People trapped inside the cold steel of big machines. Check.

Ticking clocks relentlessly counting down to disaster. Check.

Battles of will between A-list actors. Check again.

Director Tony Scott must have known he had a good thing in 1995’s Crimson Tide and was looking to repeat it with this year’s re-make of the classic The Taking of Pelham 123. As far as action directors go, Scott (brother of Ridley) is in the very elite. He makes movies that are almost always worth the price of a ticket at the cineplex. The best are tense, scary, hard-edged ones where his screenwriters give him high stakes and the dialogue to support them (often for Denzel Washington) and then he paces the hell out of the film itself. We have a real fight on our hands with some Scott-on-Scott violence.

The Challenger

The 2009 The Taking of Pelham 123 takes its inspiration from the 1974 film The Taking of Pelham One Two Three which took its inspiration from the same novel written by John Godey. In the hands of current screenwriter Brian Helgeland, the central idea — bad guys board a New York subway and take the passengers hostage while demanding a huge ransom — remains the same. He’s given us a few new twists, like the lead hijacker, Ryder (John Travolta) is now an ex-con and the negotiator, Walter Garber (Denzel Washington) is now a transit executive. Then director Scott bends and twists it through pacing, tone and special effects. In this film, Travolta drives the action but it’s Washington who gets put on the spot in one particularly tough moment when, without benefit of waterboarding or other enhanced interrogation techniques, the hijacker gets the negotiator to confess to a crime of his own. It’s one of those “what would you do” moments and particularly effective as played by Washington.

The Defending Champion

Last year Crimson Tide came out on Blu-ray and gave a lot of movie fans a chance to experience its power again. Written by Michael Schiffer with contributions by a host of other writers than even includes Quentin Tarantino, it is a relentlessly tense morality tale that squeezes its power out of the last gasp on the Cold War, a time when a blind and deaf nuclear submarine could trigger the destruction of the entire Earth about ten-thousand times faster than global warming. Unable to confirm a nuclear launch order during a time of incredible international tension, both Captain Ramsey (Gene Hackman) and Lt. Commander Hunter (Denzel Washington) square off over what to do next. One of them has the rules on his side and the other has the logic of survival. It includes some wonderful dialogue for these men to say to each other including Hackman’s classic, “We’re here to preserve democracy, Mister Hunter, not to practice it.”

The Scorecard

While these are both action movies defined by the two central characters who stand in opposition to each other, the clear winner here as define only by character has to be Crimson Tide because both Washington’s Hunter and Hackman’s Ramsey are right and wrong at the same time.
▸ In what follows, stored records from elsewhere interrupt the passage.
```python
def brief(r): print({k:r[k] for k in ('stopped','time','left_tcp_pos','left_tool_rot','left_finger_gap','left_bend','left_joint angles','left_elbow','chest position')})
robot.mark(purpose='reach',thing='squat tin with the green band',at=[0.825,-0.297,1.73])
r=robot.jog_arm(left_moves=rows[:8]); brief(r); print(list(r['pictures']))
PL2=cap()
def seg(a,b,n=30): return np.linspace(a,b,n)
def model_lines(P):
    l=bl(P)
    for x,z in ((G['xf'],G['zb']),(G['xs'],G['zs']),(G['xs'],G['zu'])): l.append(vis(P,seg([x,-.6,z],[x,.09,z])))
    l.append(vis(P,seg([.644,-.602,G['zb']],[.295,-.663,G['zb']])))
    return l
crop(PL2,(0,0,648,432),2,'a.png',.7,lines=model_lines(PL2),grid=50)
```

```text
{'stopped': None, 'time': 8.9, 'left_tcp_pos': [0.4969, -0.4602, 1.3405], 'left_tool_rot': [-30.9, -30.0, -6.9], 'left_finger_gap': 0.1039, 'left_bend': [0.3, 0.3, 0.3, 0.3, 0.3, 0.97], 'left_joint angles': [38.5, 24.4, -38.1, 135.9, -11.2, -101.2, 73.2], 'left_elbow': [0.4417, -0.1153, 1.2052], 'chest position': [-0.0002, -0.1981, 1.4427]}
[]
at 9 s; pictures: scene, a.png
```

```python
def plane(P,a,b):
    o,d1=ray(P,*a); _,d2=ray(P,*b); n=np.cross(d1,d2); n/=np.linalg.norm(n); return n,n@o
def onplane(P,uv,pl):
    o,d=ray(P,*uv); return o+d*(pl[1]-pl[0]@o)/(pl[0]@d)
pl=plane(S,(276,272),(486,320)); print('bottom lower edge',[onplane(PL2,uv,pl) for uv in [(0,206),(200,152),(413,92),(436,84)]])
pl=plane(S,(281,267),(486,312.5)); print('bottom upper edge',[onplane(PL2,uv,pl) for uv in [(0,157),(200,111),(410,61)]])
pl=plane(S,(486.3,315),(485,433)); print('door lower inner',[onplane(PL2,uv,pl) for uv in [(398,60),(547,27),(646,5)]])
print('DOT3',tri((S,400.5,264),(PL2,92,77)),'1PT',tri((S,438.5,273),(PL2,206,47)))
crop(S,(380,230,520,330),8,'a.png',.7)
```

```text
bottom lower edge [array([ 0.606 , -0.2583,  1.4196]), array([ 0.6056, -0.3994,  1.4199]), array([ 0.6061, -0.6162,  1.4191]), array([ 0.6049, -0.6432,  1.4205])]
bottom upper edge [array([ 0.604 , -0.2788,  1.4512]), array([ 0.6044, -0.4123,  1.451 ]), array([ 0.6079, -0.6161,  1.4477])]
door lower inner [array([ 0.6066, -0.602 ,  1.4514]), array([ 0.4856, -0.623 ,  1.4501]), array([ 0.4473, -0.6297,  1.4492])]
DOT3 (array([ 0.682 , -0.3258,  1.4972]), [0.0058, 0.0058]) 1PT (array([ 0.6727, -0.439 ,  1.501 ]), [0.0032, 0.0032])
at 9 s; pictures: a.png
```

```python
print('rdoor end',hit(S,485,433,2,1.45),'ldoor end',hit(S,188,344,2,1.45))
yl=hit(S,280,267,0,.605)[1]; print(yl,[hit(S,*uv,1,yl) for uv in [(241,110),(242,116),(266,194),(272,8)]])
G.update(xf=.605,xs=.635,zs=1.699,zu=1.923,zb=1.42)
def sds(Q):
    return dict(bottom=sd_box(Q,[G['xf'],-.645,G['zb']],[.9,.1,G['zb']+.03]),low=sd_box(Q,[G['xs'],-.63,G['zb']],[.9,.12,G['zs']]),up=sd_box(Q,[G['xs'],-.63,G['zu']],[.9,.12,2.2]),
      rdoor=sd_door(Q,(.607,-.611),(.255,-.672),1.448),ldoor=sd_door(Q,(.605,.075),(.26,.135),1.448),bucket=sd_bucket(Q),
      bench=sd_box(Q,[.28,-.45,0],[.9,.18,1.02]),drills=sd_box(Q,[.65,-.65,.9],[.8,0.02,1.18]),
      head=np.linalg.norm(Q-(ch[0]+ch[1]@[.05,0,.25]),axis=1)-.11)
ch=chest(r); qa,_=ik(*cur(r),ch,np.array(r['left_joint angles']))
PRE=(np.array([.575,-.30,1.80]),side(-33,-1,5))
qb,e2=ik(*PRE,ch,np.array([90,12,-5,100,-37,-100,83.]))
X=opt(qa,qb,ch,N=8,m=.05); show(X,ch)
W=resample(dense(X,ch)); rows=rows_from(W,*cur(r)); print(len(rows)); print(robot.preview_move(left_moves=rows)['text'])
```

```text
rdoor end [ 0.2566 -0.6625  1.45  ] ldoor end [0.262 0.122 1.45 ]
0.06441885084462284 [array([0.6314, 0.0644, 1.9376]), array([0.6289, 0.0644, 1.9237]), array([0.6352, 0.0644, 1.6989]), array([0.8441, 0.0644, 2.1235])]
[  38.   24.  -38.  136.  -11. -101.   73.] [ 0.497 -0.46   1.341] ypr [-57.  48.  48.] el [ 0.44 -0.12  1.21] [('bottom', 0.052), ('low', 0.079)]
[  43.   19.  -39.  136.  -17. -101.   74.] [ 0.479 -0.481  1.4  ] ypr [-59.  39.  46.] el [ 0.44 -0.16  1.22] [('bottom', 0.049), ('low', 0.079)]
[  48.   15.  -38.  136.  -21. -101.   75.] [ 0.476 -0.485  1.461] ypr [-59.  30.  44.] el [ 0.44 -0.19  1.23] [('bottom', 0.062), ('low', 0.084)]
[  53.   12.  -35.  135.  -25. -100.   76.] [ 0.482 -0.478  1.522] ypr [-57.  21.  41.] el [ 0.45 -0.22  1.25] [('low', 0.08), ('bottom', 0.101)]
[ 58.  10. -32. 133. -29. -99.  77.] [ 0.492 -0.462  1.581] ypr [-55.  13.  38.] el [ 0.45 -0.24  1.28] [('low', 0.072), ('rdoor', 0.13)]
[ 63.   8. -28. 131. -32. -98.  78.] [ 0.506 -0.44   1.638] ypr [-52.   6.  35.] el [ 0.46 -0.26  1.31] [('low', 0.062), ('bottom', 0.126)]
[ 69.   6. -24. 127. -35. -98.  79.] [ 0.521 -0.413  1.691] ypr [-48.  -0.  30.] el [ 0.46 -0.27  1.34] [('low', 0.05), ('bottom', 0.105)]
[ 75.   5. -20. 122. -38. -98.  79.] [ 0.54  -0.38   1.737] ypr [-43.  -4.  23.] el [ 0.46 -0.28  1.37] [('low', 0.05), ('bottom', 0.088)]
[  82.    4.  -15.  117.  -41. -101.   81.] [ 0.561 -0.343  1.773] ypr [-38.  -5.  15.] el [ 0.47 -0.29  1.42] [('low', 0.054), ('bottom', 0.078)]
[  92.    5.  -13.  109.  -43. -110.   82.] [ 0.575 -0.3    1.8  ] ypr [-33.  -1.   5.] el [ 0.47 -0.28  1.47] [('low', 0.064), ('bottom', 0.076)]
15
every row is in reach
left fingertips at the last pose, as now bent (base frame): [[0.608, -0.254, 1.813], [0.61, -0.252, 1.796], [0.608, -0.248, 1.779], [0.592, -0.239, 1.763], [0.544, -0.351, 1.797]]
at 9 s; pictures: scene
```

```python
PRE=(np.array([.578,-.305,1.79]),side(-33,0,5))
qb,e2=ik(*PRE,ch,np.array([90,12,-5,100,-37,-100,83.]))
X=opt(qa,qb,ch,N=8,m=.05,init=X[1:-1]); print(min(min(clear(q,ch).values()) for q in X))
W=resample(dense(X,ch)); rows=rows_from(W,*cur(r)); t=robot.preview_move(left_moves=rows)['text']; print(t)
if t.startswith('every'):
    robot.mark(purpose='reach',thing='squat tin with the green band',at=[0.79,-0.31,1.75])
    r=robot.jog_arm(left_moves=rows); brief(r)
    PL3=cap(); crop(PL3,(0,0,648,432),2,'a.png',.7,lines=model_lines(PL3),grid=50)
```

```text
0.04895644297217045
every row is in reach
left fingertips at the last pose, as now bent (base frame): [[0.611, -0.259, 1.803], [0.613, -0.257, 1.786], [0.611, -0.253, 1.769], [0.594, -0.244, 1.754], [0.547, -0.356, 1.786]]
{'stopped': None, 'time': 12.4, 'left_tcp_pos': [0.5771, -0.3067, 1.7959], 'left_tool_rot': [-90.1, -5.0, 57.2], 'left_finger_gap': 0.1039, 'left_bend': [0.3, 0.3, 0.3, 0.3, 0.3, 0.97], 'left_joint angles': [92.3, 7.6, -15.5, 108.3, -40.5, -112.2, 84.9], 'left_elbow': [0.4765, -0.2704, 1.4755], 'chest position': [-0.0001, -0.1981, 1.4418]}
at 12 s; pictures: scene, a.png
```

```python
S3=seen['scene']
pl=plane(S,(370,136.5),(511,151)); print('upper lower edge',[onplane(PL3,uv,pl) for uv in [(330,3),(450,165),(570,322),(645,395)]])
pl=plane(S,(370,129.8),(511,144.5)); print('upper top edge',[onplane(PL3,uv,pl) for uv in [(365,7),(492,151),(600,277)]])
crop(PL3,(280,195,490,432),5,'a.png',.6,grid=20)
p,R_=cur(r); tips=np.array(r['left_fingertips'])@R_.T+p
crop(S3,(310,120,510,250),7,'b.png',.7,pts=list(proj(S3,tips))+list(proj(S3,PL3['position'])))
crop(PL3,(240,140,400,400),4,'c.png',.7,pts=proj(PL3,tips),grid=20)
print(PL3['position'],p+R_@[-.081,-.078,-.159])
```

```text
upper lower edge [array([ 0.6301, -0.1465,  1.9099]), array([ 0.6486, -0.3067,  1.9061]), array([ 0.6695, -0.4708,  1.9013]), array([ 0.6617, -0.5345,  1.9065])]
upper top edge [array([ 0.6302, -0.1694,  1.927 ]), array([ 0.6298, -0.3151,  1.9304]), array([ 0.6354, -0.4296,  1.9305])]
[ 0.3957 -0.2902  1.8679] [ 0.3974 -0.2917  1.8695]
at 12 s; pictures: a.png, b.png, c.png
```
It’s truly a fair fight in the motivation game. In The Taking of Pelham 123, Washington’s Garber is the good guy and Travolta’s Ryder is the bad guy. Since this is a commercial film, we know how it has to end. I suppose you could say the same about whether or not the submarine Alabama will launch or not but it never feels that way because the fight is so damn fair that anything could happen.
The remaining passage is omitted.